Five teams are within three games of the East's No. 1 seed: Chicago, Miami, Philadelphia, Cleveland and Milwaukee. On the flip side, the No. 5 Bucks are only one game up in the loss column on the No. 7 Raptors.

Could you imagine the defending champions having to go through the play-in bracket just to make the playoffs? 

Cleveland is the team to watch here. They have the league's third-easiest remaining schedule and are just two games back of the No. 1 seed. Nobody considers the Cavs a contender. For the record, I'm one of those people. But we're seven weeks from the start of the playoffs a Cleveland is right there. 

To me, this is awesome. The NBA has always been too predictable, and this season nobody can honestly tell you they have any idea what is going to happen. The Nets are currently a play-in team and they could realistically win it all. To say the conference title race is wide open would be an understatement. The East playoffs are going to be a party, and positioning starts now. 

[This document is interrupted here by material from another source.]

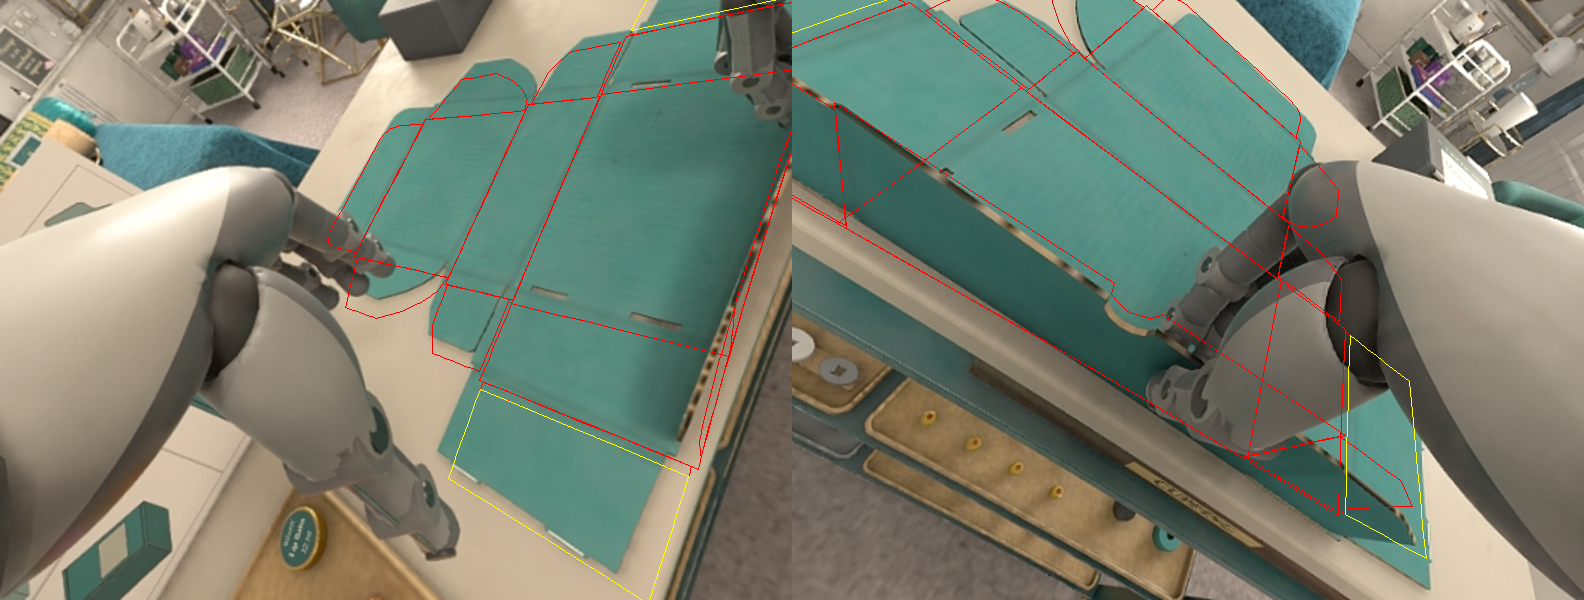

9. Hawks trying to avoid disaster

It's now or never for Atlanta. To come within two games of the Finals only to fall into the lottery the very next season would be a disaster. And it's right on the cusp of happening. The Hawks come out of the break clinging the No. 10 seed, the final play-in spot, one game up on the No. 11 Wizards

We know the deal with the Hawks. They're an elite offense and a terrible defense. They feel a lot like the Lillard-McCollum Blazers in that if they can just find a way to be average defensively, they're dangerous. That's what got them on their run in last year's playoffs, but we're seeing now the power of matchups. They played two very offensively flawed teams in the postseason in the Knicks and the Sixers. The Hawks weren't as good as they looked defensively during that run. 

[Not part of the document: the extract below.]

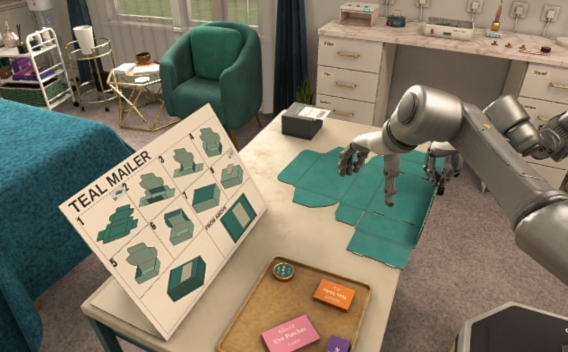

But they don't have to be this bad, either. Clint Capela has to have a good defensive stretch run, and he's capable. I'd like to see more time for Onyeka Okongwu with Trae Young/offensive-oriented lineups. John Collins needs to get back from his foot strain and have a great closing stretch. 

Kevin Huerter has been good. De'Andre Hunter should make a defensive difference. The pieces make a lot of sense for the Hawks. I wasn't alone in calling them a contender this season. They haven't put anything together yet this season, but there's still a chance. If Atlanta can get hot to close the season and make it through the play-in, that is not a team that a potentially vulnerable 1- or 2-seed is going to want to play in the first round. 

10. Wild-card Nuggets

Denver is three games back of the No. 3 seed with the easiest remaining schedule. This becomes a lot more interesting when you consider Jamal Murray and/or Michael Porter Jr. could be coming back before the playoffs. If both those guys come back and are even close to the players we know they can be, Denver becomes a legit threat to win the West and compete for a title. Nikola Jokic, for my money, has been the MVP to this point. Nobody is talking about the Nuggets. If they make a run over the final stretch and get their second- and third-best player back, that will change.